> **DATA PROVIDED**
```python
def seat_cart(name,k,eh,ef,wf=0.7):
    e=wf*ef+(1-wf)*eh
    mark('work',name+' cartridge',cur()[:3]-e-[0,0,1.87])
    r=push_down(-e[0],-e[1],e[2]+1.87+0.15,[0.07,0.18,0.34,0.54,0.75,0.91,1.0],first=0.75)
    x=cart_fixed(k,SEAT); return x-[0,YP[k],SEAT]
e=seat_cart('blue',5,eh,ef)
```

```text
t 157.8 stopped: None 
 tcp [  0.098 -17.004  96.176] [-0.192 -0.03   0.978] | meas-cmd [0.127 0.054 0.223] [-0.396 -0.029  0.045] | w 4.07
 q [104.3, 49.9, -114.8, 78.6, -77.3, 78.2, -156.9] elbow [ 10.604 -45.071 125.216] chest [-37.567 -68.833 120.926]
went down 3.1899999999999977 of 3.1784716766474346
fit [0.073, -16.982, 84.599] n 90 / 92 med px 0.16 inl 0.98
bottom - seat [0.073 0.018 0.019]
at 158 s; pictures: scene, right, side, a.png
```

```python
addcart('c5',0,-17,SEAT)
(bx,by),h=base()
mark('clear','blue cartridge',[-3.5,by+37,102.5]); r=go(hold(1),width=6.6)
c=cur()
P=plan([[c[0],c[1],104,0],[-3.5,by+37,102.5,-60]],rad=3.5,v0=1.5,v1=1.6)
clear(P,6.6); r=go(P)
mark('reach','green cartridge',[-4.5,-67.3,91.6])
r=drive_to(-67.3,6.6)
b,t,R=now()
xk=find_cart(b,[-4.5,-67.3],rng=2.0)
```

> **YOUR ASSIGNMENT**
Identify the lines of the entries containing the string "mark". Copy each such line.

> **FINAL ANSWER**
    mark('work',name+' cartridge',cur()[:3]-e-[0,0,1.87])
mark('clear','blue cartridge',[-3.5,by+37,102.5]); r=go(hold(1),width=6.6)
mark('reach','green cartridge',[-4.5,-67.3,91.6])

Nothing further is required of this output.